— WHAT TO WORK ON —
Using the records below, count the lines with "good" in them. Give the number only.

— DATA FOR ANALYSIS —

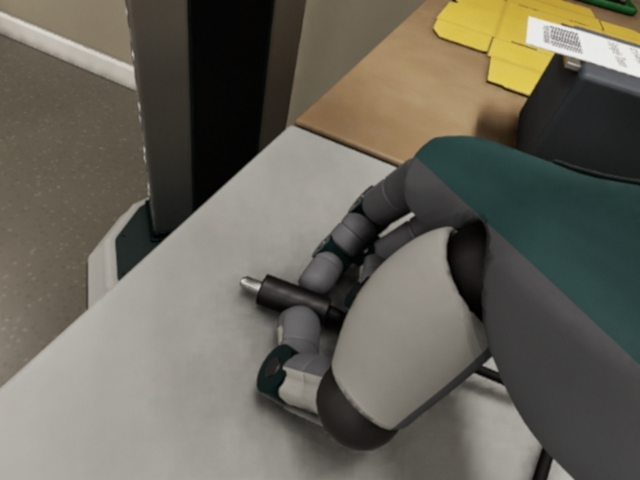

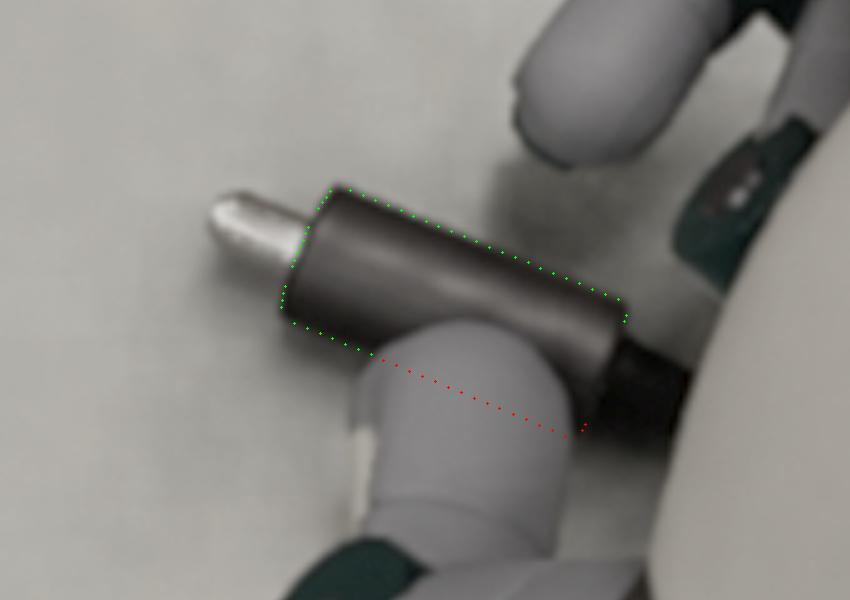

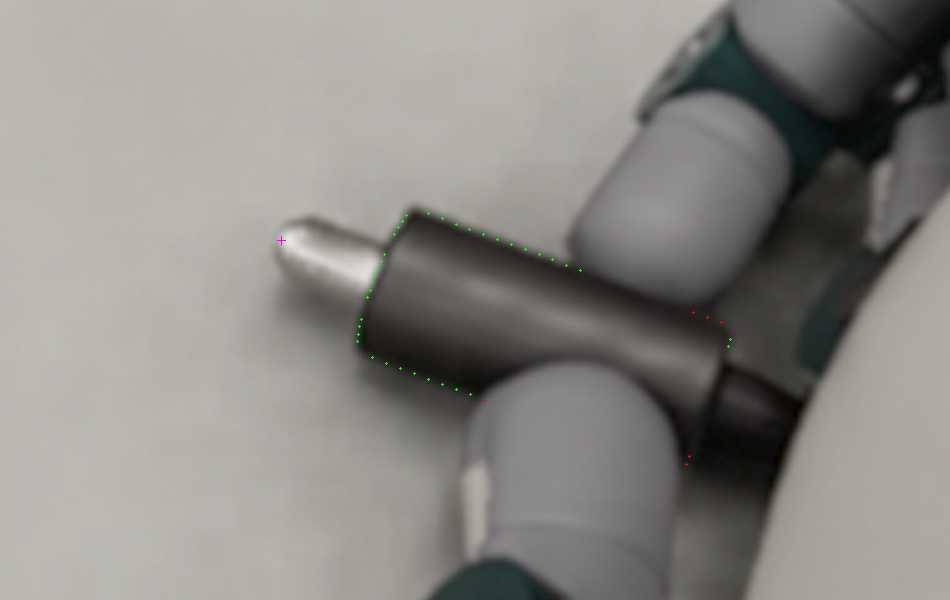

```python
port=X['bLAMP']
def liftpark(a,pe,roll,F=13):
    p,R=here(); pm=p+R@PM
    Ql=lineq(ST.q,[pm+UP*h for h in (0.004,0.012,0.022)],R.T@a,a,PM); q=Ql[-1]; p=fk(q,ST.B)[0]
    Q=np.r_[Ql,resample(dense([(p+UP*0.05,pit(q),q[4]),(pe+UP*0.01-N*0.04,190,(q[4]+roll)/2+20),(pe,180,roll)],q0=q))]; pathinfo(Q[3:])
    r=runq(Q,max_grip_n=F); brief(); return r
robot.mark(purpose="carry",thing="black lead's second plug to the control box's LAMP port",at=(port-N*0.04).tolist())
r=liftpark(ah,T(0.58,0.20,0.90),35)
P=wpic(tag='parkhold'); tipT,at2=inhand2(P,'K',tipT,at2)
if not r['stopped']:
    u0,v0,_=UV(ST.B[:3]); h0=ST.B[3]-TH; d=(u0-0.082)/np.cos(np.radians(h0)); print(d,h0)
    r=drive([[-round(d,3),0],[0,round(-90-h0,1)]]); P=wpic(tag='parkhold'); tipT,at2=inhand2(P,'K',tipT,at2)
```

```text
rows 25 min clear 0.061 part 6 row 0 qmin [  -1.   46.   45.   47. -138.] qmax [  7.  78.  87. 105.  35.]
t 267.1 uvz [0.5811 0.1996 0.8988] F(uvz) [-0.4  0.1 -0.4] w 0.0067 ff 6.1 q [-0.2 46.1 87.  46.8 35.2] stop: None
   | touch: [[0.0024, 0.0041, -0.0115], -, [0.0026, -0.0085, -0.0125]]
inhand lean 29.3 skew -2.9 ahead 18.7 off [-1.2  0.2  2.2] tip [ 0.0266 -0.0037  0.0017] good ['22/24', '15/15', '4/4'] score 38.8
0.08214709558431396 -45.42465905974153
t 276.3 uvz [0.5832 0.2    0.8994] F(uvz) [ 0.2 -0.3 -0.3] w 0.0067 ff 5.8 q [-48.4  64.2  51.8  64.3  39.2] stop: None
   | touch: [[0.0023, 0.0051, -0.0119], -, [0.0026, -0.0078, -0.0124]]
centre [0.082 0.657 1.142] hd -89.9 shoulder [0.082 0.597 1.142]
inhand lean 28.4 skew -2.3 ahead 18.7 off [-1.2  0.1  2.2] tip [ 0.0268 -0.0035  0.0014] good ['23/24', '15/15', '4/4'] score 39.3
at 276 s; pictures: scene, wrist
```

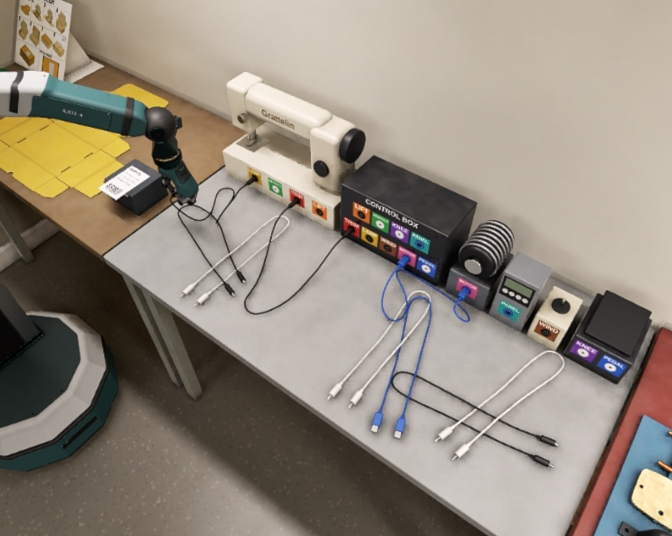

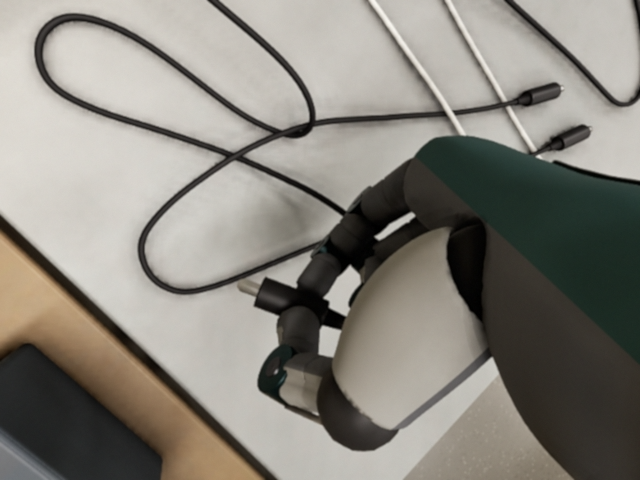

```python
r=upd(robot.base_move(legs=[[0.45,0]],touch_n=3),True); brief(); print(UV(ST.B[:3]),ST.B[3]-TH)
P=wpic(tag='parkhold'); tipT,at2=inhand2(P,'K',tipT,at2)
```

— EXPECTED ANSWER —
2